Nomogram for predicting vessels encapsulating tumor clusters in hepatocellular carcinoma using DCE-CT based intratumoral heterogeneity quantification and body fat distribution: A multicenter study.
Authors
Affiliations (5)
Affiliations (5)
- Department of Radiology, The Second Qilu Hospital of Shandong University, Jinan, Shandong, 250033, People's Republic of China.
- Department of Radiology, The Second Qilu Hospital of Shandong University, Jinan, Shandong, 250033, People's Republic of China; Shandong Key Laboratory of Cancer Digital Medicine, The Second Qilu Hospital of Shandong University, Jinan, Shandong, 250033, People's Republic of China.
- Scientific Research Department, Huiying Medical Technology Co., Ltd, Beijing, 100192, People's Republic of China.
- Department of Radiology, The Qilu Hospital of Shandong University, Jinan, Shandong, 250000, People's Republic of China. Electronic address: [email protected].

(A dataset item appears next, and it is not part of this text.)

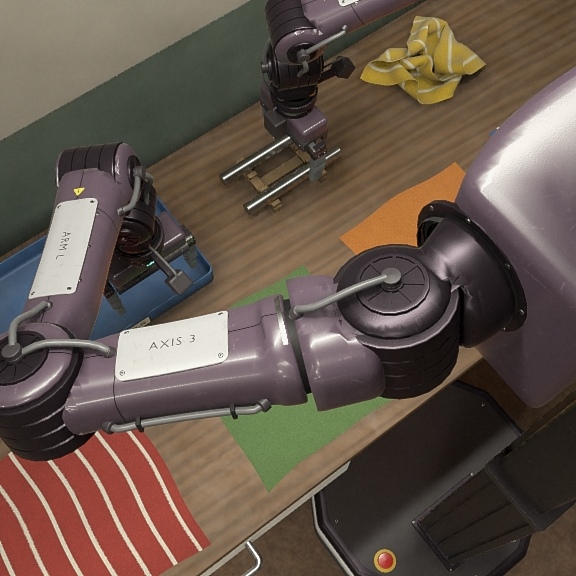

- Department of Radiology, The Second Qilu Hospital of Shandong University, Jinan, Shandong, 250033, People's Republic of China. Electronic address: [email protected].
Abstract
Vessels encapsulating tumor clusters (VETC) represent a distinct vascular architecture associated with metastasis in hepatocellular carcinoma (HCC). This study aimed to develop and externally validate a nomogram integrating intratumor heterogeneity (ITH), radiologic, clinical, and body composition features for preoperative VETC prediction. This two-center retrospective study included 360 patients with pathologically confirmed VETC status between January 2017 and June 2024. Tumors were clustered using k-means with the elbow method to derive an ITH Score quantifying spatial heterogeneity. Based on dynamic contrast-enhanced computed tomography (DCE-CT), five machine learning classifiers constructed four DCE-CT-based models: clinical-radiological-body composition (CRB), ITH Score, Rad Score, and an integrated nomogram. Performance was evaluated using area under the curve (AUC), calibration, and decision curve analysis (DCA). A two-round reader study assessed nomogram assistance. Recurrence-free survival (RFS) was analyzed using Kaplan-Meier methods. Independent predictors included intratumor necrosis, non-smooth tumor margin, total adipose tissue index (TATI), and portal venous phase ITH Score. Using a logistic regression (LR) algorithm, the integrated nomogram showed the highest discrimination in the internal and external test sets (AUCs, 0.847 and 0.814, respectively), with numerically higher AUCs than the other models. Calibration and DCA demonstrated good agreement and clinical utility. Nomogram assistance improved accuracy, particularly for the junior radiologist. VETC- patients exhibited significantly longer RFS than VETC + patients (P < 0.0001), while higher nomogram scores correlated with shorter RFS (log-rank P < 0.05). The integrated nomogram enables preoperative VETC prediction, improves radiologists' performance, and facilitates prognostic stratification in HCC.